Зарецкий коротко бросал через плечо: 'Пустяки!', или: 'Так, немного' и снова умолкал, вспоминая минувший драматический день.

Странно, но он все-таки меньше думал об унижении есаула, которого страх смерти вынудил отказаться от кровной обиды. Все это казалось здесь, в спокойном лесу, каким-то далеким, зыбким и вроде бы несущественным. Лишь рана напоминала о смертельной опасности, которой он подвергал себя.

Более всего он размышлял об охоте, безалаберной, скоротечной, кровавой, как бандитский налет, о поведении высокопоставленных лиц. Слишком очевидным был у них страх перед будущим. 'После нас хоть потоп...' Эта неуправляемая охота могла стоить жизни многим зубрам, оленям, другим животным. Она могла стать побоищем. Но егеря, по долгу службы обязанные помогать отыскивать и бить зверя, выступили с удивительным единодушием в защиту зверя. Ни один зубр не пал. Все они, как и Шапошников и Зарецкий, понимали безнравственность этой последней охоты, когда один хозяин фактически отказался от своих прав на Кавказ, а другой не торопился взять ее в свои руки. Однако хозяева нашлись. Они и есть хозяева - егеря. И что бы ни произошло в будущем, именно они в ответе за свой заповедник. В особенности за зубра.

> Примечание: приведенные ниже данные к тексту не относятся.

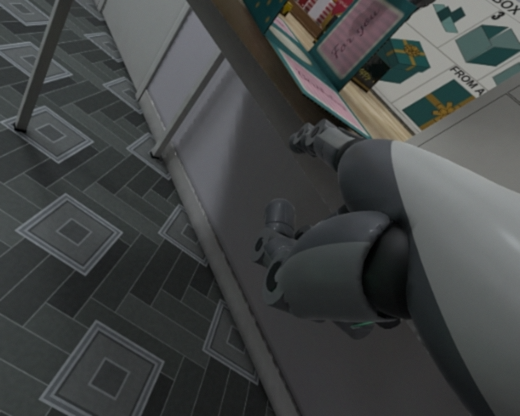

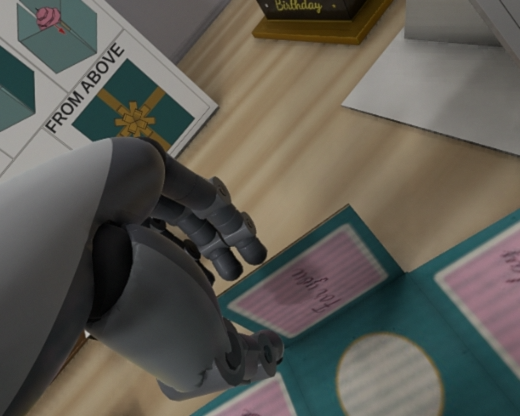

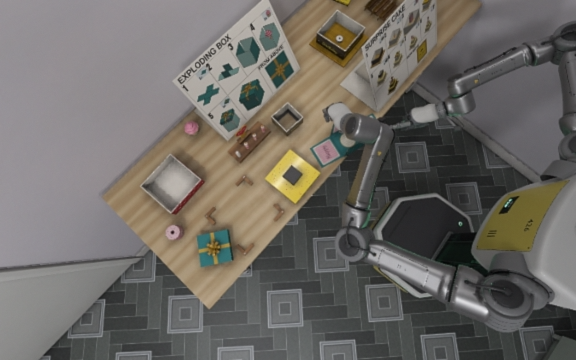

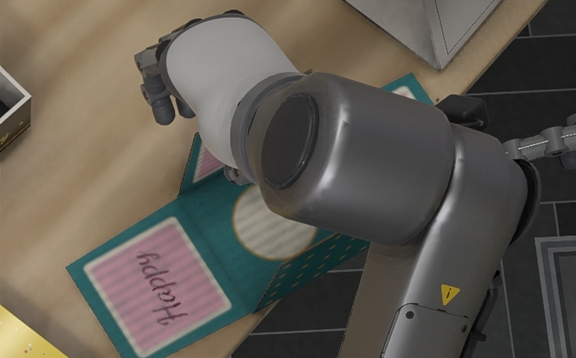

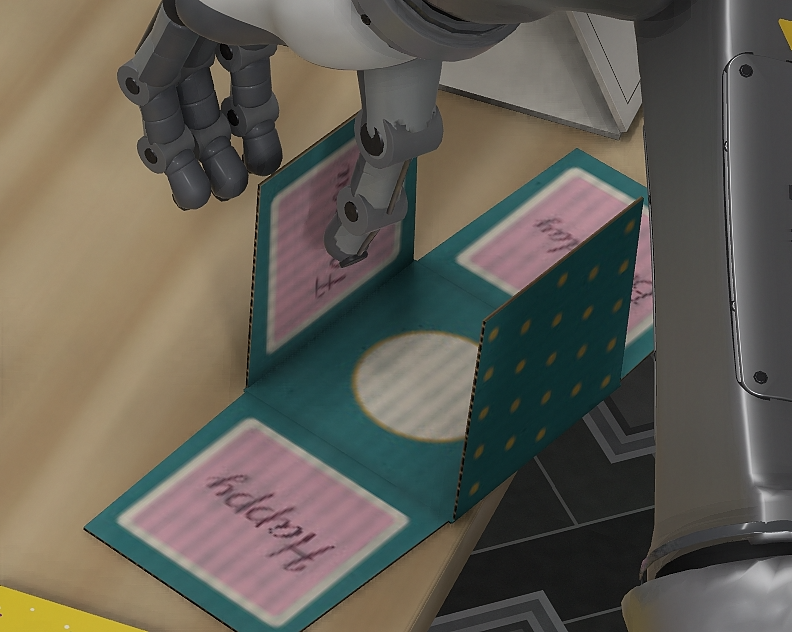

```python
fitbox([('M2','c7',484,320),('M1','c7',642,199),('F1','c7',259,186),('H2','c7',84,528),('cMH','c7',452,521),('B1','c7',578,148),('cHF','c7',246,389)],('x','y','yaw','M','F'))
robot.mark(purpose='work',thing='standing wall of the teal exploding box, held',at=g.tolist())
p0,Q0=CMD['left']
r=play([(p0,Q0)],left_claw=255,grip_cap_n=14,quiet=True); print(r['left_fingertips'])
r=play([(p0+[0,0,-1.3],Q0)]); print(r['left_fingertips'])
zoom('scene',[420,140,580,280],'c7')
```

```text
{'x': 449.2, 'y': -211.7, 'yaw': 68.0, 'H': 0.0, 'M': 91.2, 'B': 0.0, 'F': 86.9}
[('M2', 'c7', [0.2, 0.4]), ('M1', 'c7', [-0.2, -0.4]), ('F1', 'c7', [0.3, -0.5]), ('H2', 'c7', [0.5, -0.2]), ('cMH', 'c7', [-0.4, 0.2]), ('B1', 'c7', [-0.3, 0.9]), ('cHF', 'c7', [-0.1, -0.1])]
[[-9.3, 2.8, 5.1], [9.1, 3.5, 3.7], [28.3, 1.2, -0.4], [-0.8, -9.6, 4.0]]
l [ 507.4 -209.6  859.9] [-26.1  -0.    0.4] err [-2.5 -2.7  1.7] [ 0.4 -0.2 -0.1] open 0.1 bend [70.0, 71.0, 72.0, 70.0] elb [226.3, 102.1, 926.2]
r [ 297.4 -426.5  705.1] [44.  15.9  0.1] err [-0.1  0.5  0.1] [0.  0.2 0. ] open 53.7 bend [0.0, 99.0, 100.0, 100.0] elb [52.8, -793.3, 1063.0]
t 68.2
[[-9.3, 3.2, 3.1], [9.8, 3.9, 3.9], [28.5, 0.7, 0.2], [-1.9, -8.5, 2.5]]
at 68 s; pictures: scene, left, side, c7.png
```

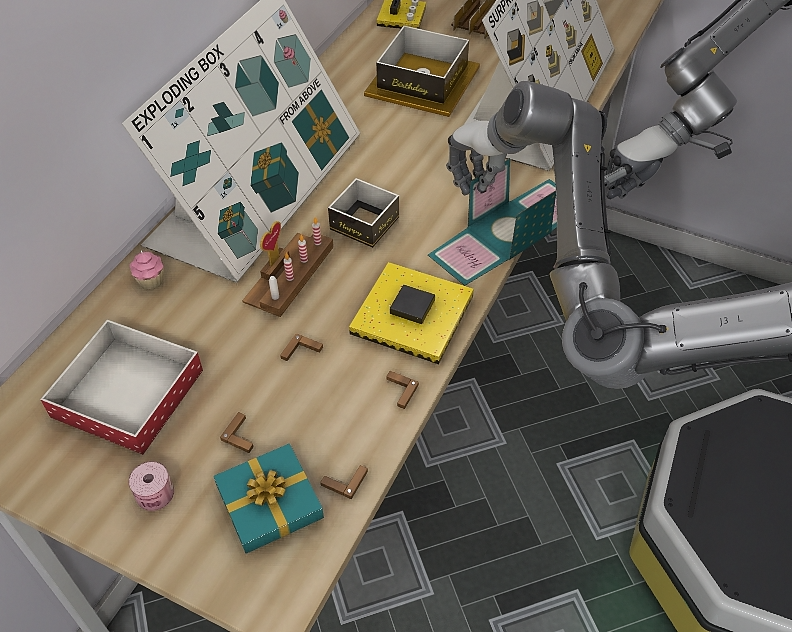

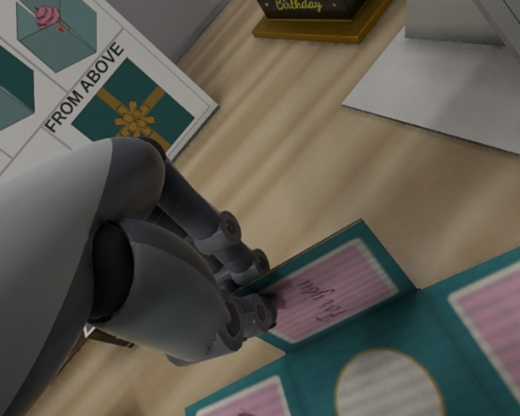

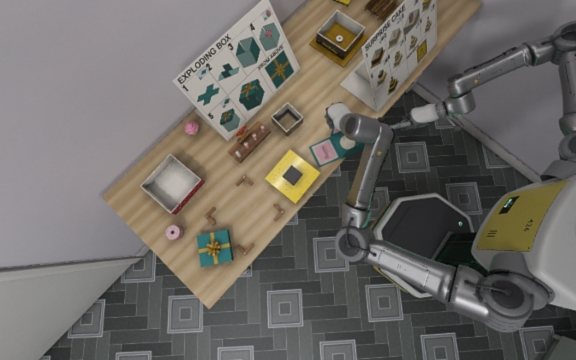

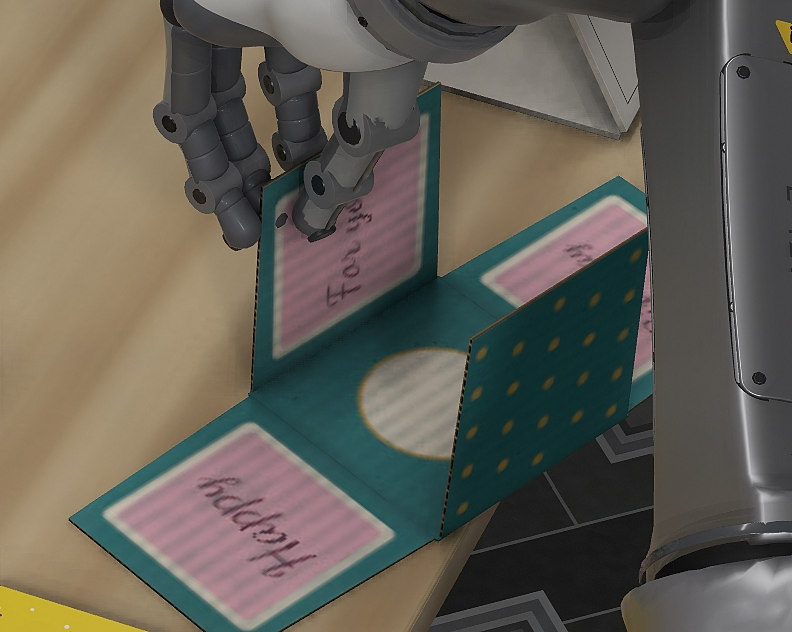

Зарецкий думал и о том, как удержать егерей, если им перестанут платить за работу, а это могло произойти очень скоро. Напрашивался только один выход: уговорить их переселиться на глубинные кордоны. С семьями, скотиной, со всем подворьем. Сделать их постоянными жителями на Кише, Умпыре, Закане, Гузерипле, в Бабук-ауле. Места для жизни там отличные.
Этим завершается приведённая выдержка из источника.